David Patrick

Personal information
- Born: June 12, 1960 (age 66) Centralia, Illinois, United States

Sport
- Sport: Track and field
- Event: 400 metres hurdles

Medal record
Representing United States
IAAF World Cup
| Gold medal – first place | 1989 Barcelona | 400m hurdles |
Pan American Games
| Bronze medal – third place | 1987 Indianapolis | 400m hurdles |
Summer Universiade
| Gold medal – first place | 1987 Zagreb | 400m hurdles |
| Gold medal – first place | 1987 Zagreb | 4x400m relay |
| Silver medal – second place | 1981 Bucharest | 4x400m relay |
| Bronze medal – third place | 1983 Edmonton | 400m hurdles |

= David Patrick (sprinter) =

American hurdler (born 1960)

David Patrick (born June 12, 1960, in Centralia, Illinois) is an American retired hurdler. He ran the 400 metres hurdles in the 1992 Summer Olympics and was the second American in the final. The race was won by Kevin Young while setting a world record in the event.
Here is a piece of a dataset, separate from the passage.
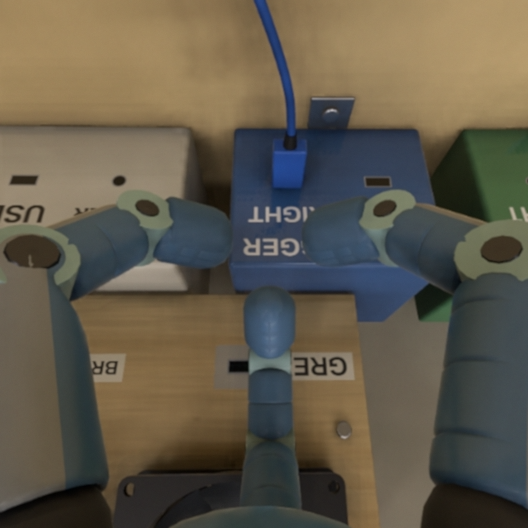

Patrick won two individual NCAA titles (880 yards indoor, 400 meter hurdles) while competing for the University of Tennessee.

Patrick is the husband of Sandra Farmer-Patrick, who was also an elite 400 metres hurdler. The two had a history of success at the same meets, including the 1989 IAAF World Cup in Barcelona, Spain, where both took the gold medal. It was the first time a husband and wife won a gold medal in the same event in international championship. Earlier that year, they had become the first husband and wife to both win national championships at the same time since Hal Connolly and Olga Connolly did the same thing 29 years earlier. The couple were exorcising frustration at the 1988 U.S. Olympic Trials when both failed to qualify. He was the bronze medallist at the 1988 IAAF Grand Prix Final that year. David set his personal record in the 400 hurdles at 47.75 while finishing fourth behind eventual Olympic Champion Andre Phillips, the legend of the event Edwin Moses and future world record holder Kevin Young (with 1984 Silver Medalist Danny Harris, one one-hundredth of a second behind Patrick). Running in the difficult lane one, Patrick was behind off the final turn but made an impressive surge at the end of the race to miss making the team by 0.03. His time makes him still the 22nd best performer in the event. That year, wife Sandra was disqualified after winning her semi-final. David had also attempted to qualify in the 800 metres in 1988.

In 1992, both made the Olympic team with David finishing second just behind Kevin Young and Sandra winning the Olympic Trials. Sandra won a silver medal in the event at the Olympics in 1992 and again made the team in 1996.

David Patrick was ranked in the top 10 Americans from 1981 to 1994, except in 1982 and was in the top 5 through most of that from 1983 to 1993 when the United States was dominating the event with Moses, Phillips, Harris and Young being the best in the world.

He should not be confused with another David Patrick, from Villanova, who ran the 1500 metres in the 1968 Olympic Trials.